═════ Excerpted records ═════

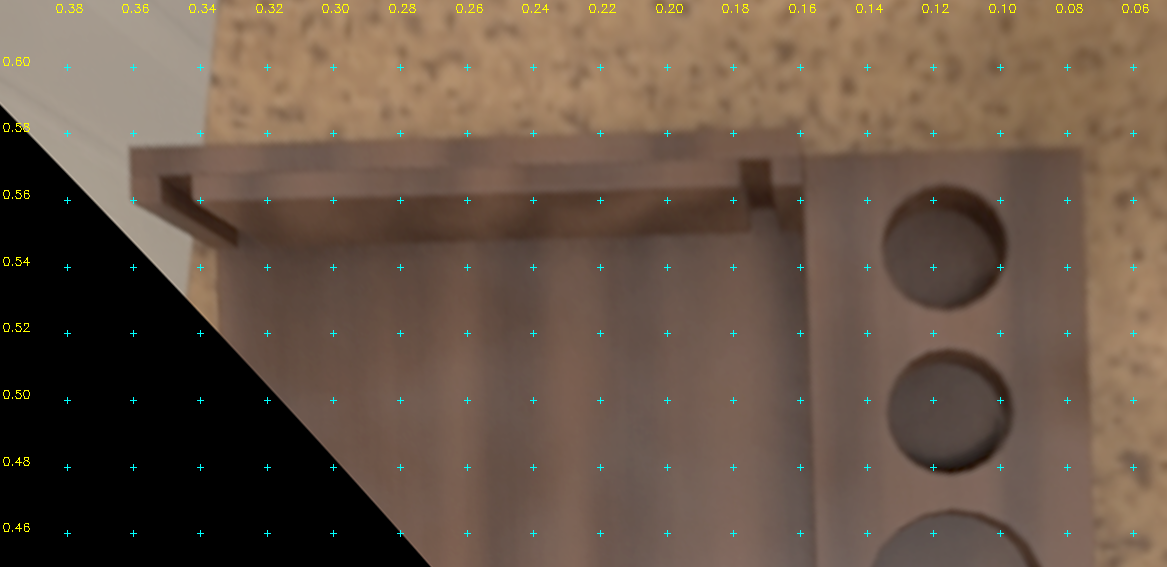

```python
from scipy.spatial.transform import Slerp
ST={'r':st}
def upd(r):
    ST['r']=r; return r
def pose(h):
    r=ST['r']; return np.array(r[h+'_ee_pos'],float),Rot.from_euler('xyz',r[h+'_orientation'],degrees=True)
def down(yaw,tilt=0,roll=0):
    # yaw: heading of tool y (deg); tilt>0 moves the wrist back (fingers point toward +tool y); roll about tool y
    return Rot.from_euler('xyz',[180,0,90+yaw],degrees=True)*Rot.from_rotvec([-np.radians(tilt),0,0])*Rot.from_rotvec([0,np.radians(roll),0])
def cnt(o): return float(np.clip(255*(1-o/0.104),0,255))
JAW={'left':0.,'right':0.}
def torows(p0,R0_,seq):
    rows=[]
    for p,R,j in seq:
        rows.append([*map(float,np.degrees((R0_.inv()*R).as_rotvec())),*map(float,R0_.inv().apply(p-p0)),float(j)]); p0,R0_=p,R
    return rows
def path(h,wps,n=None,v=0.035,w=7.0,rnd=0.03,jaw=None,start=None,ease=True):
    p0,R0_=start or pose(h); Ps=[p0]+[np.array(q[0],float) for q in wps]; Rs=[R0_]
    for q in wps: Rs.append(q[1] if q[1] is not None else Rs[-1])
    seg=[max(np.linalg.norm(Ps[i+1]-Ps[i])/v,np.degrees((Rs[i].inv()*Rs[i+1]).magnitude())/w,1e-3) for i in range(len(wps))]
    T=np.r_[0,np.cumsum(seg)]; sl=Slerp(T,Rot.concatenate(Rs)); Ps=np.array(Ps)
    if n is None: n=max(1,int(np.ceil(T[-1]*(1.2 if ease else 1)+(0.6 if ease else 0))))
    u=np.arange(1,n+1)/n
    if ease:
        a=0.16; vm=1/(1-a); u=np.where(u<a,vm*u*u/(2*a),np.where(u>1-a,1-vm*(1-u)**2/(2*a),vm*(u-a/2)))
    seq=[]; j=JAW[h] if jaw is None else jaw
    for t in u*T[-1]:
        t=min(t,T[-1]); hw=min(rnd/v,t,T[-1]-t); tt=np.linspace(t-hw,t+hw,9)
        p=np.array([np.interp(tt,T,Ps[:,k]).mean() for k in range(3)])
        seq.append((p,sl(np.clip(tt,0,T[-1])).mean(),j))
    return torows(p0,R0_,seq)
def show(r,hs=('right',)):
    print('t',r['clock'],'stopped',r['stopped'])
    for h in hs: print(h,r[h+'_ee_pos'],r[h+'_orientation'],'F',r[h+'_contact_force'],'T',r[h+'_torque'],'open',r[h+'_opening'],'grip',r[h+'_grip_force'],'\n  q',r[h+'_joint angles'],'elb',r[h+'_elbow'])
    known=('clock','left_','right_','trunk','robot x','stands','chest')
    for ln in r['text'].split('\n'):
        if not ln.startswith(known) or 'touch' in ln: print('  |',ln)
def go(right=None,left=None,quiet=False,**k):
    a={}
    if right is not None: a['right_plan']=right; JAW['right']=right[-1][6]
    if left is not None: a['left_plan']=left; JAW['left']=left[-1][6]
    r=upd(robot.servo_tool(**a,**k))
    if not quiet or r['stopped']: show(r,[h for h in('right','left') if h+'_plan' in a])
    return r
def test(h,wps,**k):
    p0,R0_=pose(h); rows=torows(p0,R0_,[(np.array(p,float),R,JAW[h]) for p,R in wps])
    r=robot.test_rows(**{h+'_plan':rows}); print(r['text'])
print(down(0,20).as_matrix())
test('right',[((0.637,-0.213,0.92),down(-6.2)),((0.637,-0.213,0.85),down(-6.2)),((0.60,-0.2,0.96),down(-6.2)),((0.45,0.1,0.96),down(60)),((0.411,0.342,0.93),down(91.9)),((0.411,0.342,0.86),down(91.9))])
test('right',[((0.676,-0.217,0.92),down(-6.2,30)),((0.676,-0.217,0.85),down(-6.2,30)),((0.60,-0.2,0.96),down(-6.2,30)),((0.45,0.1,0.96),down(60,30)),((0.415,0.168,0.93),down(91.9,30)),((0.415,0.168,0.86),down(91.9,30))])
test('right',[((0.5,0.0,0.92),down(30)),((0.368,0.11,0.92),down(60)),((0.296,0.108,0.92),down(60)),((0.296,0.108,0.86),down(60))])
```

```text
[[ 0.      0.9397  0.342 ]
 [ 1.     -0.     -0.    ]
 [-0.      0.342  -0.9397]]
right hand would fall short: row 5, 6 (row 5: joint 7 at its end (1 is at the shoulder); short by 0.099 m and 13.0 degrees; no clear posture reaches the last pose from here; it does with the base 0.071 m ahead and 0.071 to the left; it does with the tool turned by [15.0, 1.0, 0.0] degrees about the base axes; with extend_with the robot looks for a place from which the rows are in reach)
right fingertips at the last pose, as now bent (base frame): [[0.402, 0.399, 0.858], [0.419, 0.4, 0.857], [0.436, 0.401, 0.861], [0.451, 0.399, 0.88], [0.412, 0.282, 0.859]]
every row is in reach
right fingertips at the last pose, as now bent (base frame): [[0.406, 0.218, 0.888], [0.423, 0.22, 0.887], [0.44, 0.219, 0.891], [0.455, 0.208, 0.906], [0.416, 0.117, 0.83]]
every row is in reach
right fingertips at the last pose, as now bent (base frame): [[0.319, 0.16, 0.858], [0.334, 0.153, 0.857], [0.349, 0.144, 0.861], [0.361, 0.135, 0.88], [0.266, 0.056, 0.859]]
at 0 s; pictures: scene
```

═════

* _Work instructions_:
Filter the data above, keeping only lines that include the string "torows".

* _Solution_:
def torows(p0,R0_,seq):
    return torows(p0,R0_,seq)
    p0,R0_=pose(h); rows=torows(p0,R0_,[(np.array(p,float),R,JAW[h]) for p,R in wps])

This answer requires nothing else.